Ministério Público Eleitoral versus Lula

Por Frederico Vasconcelos

Ministro Dias Toffoli declara impedimento para atuar no caso

O ministro Dias Toffoli, do Supremo Tribunal Federal, declarou impedimento para atuar em Recurso Extraordinário (*) protocolado pelo Ministério Público Eleitoral em junho de 2007, tendo como recorrido o ex-presidente Luiz Inácio Lula da Silva. O relator do recurso, que trata de prazo para ajuizamento de representação pela prática de propaganda eleitoral irregular, é o ministro Cezar Peluso.

Eis o resumo do caso, que constava da pauta da sessão da última quarta-feira, segundo publicação do STF:

Recurso extraordinário contra acórdão do Tribunal Superior Eleitoral, que assentou que a representação fundada no artigo 73 da Lei nº 9.504/97 deve ser ajuizada até a data das eleições, sob pena de não ser conhecida por falta de interesse de agir.

Segundo o MPE, “se se afasta o conhecimento das representações manejadas após as eleições e que tratam de condutas vedadas – que podem desaguar em cassação do registro ou do diploma – com maior razão não se deve conhecer das representações fundadas no art. 37 da Lei Eleitoral, quando intentadas após as eleições, porque, aqui, a procedência do pedido acarreta – no máximo – a aplicação de multa”.

Ressalta o MPE que, apesar de a decisão impugnada falar em falta de interesse de agir, trata-se em verdade da instituição de prazo decadencial, e que a legislação eleitoral não estipula prazo para ajuizamento de representação pela prática de propaganda eleitoral irregular.

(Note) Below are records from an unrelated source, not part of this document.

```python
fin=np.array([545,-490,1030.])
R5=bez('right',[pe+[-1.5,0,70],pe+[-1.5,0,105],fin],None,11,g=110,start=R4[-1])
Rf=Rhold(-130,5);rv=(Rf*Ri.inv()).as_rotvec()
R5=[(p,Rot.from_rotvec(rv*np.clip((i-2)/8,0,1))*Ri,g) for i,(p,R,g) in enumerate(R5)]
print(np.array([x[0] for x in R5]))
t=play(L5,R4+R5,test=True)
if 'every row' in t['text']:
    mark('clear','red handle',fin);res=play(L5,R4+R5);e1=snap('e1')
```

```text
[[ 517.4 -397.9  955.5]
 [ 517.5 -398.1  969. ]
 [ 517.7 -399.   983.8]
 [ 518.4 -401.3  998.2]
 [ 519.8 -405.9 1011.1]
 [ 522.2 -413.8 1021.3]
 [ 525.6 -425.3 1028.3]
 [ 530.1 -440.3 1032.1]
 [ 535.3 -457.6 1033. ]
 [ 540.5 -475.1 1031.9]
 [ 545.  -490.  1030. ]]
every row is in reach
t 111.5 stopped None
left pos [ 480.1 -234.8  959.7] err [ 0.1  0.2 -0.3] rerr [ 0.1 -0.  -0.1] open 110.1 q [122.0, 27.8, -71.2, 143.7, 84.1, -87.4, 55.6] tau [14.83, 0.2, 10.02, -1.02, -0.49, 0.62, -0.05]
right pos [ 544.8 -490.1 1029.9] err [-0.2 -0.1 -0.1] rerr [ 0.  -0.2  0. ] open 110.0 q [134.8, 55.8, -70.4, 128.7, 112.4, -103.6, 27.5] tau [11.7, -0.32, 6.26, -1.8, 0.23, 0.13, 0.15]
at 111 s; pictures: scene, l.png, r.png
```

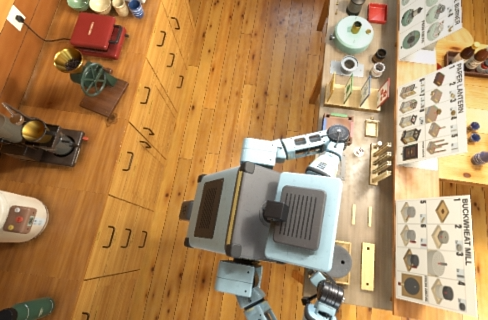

Acrescenta que, passado o período eleitoral, descabe falar em ausência de interesse na impugnação de eventual propaganda, pois “a representação pela prática da propaganda eleitoral irregular motiva aplicação de multa, e, portanto,  o objeto da ação não se perde após a realização do certame”.

Alega ofensa ao artigo 22, inciso I, da CF, ao argumento de que só à União compete legislar sobre matéria processual. Sustenta violação ao princípio da legalidade, previsto no artigo 5º, inciso II, e 37, caput, da CF.

Ao final, aduz que, ao arquivar indevidamente a representação, o TSE violou o princípio da inafastabilidade do controle jurisdicional. O julgamento será retomado com retorno de vista do ministro Marco Aurélio.

Em discussão: Saber se a representação por propaganda eleitoral irregular tem prazo decadencial para sua propositura. Saber se a representação por propaganda eleitoral irregular perde seu objeto se for ajuizada após as eleições. Saber se há violação aos princípios constitucionais da legalidade e do devido processo legal.

O Procurador-geral da República opinou pelo provimento do recurso.